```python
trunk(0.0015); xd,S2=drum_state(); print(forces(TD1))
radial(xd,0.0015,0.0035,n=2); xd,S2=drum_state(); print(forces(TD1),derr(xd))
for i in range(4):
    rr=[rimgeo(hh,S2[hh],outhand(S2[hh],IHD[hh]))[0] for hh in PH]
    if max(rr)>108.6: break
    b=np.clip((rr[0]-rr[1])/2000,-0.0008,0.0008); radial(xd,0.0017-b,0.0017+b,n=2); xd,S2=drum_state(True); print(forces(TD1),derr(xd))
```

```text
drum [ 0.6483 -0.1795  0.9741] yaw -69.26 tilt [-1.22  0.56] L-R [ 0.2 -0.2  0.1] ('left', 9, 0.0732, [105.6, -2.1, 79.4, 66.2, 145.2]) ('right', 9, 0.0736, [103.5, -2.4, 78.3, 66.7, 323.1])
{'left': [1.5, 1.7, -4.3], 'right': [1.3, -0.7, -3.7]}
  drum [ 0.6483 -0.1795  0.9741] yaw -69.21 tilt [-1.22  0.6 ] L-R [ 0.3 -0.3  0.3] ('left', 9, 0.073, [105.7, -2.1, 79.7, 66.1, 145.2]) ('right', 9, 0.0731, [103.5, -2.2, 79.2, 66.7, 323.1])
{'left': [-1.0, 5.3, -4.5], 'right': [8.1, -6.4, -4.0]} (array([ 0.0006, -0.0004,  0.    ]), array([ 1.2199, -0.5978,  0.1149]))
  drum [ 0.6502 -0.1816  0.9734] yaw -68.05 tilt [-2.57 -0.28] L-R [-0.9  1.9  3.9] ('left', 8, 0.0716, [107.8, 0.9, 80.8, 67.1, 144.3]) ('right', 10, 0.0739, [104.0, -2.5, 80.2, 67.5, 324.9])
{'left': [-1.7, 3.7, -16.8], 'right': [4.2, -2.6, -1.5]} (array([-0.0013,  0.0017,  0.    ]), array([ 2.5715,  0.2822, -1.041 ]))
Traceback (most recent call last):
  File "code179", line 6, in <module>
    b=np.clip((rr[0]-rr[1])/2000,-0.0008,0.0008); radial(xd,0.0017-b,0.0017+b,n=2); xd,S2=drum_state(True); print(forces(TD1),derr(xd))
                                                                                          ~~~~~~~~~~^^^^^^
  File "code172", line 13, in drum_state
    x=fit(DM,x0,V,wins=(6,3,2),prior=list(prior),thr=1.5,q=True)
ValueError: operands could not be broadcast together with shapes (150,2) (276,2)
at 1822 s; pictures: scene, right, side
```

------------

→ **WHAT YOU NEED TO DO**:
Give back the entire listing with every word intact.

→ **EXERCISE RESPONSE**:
```python
trunk(0.0015); xd,S2=drum_state(); print(forces(TD1))
radial(xd,0.0015,0.0035,n=2); xd,S2=drum_state(); print(forces(TD1),derr(xd))
for i in range(4):
    rr=[rimgeo(hh,S2[hh],outhand(S2[hh],IHD[hh]))[0] for hh in PH]
    if max(rr)>108.6: break
    b=np.clip((rr[0]-rr[1])/2000,-0.0008,0.0008); radial(xd,0.0017-b,0.0017+b,n=2); xd,S2=drum_state(True); print(forces(TD1),derr(xd))
```

```text
drum [ 0.6483 -0.1795  0.9741] yaw -69.26 tilt [-1.22  0.56] L-R [ 0.2 -0.2  0.1] ('left', 9, 0.0732, [105.6, -2.1, 79.4, 66.2, 145.2]) ('right', 9, 0.0736, [103.5, -2.4, 78.3, 66.7, 323.1])
{'left': [1.5, 1.7, -4.3], 'right': [1.3, -0.7, -3.7]}
  drum [ 0.6483 -0.1795  0.9741] yaw -69.21 tilt [-1.22  0.6 ] L-R [ 0.3 -0.3  0.3] ('left', 9, 0.073, [105.7, -2.1, 79.7, 66.1, 145.2]) ('right', 9, 0.0731, [103.5, -2.2, 79.2, 66.7, 323.1])
{'left': [-1.0, 5.3, -4.5], 'right': [8.1, -6.4, -4.0]} (array([ 0.0006, -0.0004,  0.    ]), array([ 1.2199, -0.5978,  0.1149]))
  drum [ 0.6502 -0.1816  0.9734] yaw -68.05 tilt [-2.57 -0.28] L-R [-0.9  1.9  3.9] ('left', 8, 0.0716, [107.8, 0.9, 80.8, 67.1, 144.3]) ('right', 10, 0.0739, [104.0, -2.5, 80.2, 67.5, 324.9])
{'left': [-1.7, 3.7, -16.8], 'right': [4.2, -2.6, -1.5]} (array([-0.0013,  0.0017,  0.    ]), array([ 2.5715,  0.2822, -1.041 ]))
Traceback (most recent call last):
  File "code179", line 6, in <module>
    b=np.clip((rr[0]-rr[1])/2000,-0.0008,0.0008); radial(xd,0.0017-b,0.0017+b,n=2); xd,S2=drum_state(True); print(forces(TD1),derr(xd))
                                                                                          ~~~~~~~~~~^^^^^^
  File "code172", line 13, in drum_state
    x=fit(DM,x0,V,wins=(6,3,2),prior=list(prior),thr=1.5,q=True)
ValueError: operands could not be broadcast together with shapes (150,2) (276,2)
at 1822 s; pictures: scene, right, side
```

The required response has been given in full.